Introduction to Muddle

Muddle is a build system for systems. It specialises in taking a set of packages and welding them together into a firmware image for an embedded system. The assembly of these packages is directed by an executable build description written in Python.

Muddle was designed specifically for use in producing an embedded system from scratch. It is aimed at people who start with a new board and need to assemble the operating system and user space software for it. It does not provide pre-packaged solutions in the manner of Yocto or open-embedded.

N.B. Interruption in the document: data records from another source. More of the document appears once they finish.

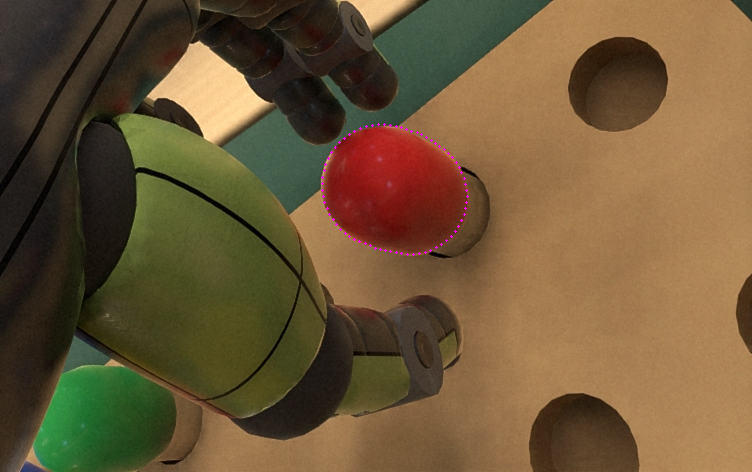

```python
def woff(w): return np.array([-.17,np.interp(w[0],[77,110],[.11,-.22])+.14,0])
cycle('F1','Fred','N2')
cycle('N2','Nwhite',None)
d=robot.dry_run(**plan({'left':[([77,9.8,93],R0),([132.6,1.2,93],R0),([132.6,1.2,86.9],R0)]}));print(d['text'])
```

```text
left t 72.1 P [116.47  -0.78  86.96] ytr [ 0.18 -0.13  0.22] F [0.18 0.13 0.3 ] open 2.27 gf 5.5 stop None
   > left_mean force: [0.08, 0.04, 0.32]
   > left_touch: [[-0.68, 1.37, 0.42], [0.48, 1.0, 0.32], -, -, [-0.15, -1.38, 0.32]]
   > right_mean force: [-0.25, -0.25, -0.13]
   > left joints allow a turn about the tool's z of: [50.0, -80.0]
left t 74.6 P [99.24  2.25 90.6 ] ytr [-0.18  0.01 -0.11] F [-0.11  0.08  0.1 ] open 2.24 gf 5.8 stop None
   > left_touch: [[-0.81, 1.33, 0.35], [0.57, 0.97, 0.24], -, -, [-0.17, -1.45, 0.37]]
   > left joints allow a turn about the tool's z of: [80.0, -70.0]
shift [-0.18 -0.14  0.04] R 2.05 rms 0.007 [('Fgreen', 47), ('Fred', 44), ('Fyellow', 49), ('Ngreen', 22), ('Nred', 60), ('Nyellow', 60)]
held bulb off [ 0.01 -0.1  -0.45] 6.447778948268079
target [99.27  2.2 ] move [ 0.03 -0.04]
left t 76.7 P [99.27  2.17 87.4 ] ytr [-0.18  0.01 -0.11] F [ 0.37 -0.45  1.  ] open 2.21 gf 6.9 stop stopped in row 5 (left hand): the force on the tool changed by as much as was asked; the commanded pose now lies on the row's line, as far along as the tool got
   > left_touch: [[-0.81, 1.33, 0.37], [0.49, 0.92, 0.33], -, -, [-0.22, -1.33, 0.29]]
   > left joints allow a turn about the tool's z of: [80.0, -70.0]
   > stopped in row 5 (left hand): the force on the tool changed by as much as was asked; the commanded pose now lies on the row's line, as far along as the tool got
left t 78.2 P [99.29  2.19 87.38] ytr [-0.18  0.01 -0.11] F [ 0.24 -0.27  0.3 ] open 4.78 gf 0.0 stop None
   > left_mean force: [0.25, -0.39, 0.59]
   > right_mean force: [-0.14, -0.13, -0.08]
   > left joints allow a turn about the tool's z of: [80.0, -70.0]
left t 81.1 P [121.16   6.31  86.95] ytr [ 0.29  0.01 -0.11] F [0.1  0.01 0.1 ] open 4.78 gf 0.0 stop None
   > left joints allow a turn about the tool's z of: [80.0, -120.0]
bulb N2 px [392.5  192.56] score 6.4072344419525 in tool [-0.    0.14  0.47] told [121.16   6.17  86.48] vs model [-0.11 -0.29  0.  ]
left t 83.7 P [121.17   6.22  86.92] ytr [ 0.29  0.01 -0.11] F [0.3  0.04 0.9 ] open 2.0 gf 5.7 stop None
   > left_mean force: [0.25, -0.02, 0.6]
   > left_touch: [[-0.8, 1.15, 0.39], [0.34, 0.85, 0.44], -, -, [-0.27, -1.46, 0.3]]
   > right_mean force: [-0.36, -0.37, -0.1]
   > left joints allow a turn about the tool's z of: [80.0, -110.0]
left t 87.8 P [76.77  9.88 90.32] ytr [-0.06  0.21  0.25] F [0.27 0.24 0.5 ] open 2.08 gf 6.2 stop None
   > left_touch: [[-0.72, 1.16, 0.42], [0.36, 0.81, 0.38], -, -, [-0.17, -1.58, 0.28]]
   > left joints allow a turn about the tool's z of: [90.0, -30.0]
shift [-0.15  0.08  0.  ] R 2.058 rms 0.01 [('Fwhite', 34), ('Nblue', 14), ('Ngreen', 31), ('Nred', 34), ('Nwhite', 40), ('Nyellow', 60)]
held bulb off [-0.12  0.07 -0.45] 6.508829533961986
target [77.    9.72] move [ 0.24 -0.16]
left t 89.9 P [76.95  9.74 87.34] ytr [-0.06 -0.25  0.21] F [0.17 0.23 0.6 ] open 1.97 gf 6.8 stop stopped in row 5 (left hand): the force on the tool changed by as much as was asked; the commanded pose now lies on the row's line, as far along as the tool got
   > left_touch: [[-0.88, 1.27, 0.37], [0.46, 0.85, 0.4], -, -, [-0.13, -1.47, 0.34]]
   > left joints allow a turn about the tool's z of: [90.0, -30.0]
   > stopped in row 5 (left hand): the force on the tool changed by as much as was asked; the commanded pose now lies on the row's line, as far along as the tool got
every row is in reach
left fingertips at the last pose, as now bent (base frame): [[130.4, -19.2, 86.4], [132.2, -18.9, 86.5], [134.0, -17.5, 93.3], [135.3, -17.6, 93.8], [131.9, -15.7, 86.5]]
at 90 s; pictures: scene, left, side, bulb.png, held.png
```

Among other things, muddle supports:

  • Specifying the dependencies of packages, and thus the order of build and rebuild.
  • Building the Linux kernel, and generating CPIO initrds from source. Note that this does not require sudo at any stage.
  • Building separate targets from the same packages, sharing binaries and object files as necessary.
  • Interacting with version control systems (currently, svn, bazaar and git, though adding another is no more than a couple of day’s work)
  • Producing binary distributions.
  • Producing source code releases. Packages can be marked with their license-type, allowing automated generation of GPL-compliant releases. Muddle makes it easier to make such build subsets buildable, rather than just providing a source dump.
  • Managing maintenance release branches of all packages in the build tree (still under development)

Muddle is used internally at Kynesim, as well as by other people. If you have problems with it, or ideas on how it could be improved, please do raise an issue, or contact us directly.

The muddle source code lives at https://github.com/kynesim/muddle.

Documentation lives at http://muddle.readthedocs.org/, thanks to ReadTheDocs, who are wonderful people. The documentation should be updated every time a change is pushed to the main source code repository.

The Kynesim blog also periodically has articles on using muddle.


Traditionally, muddle is also licenced to kill and to serve drinks after hours.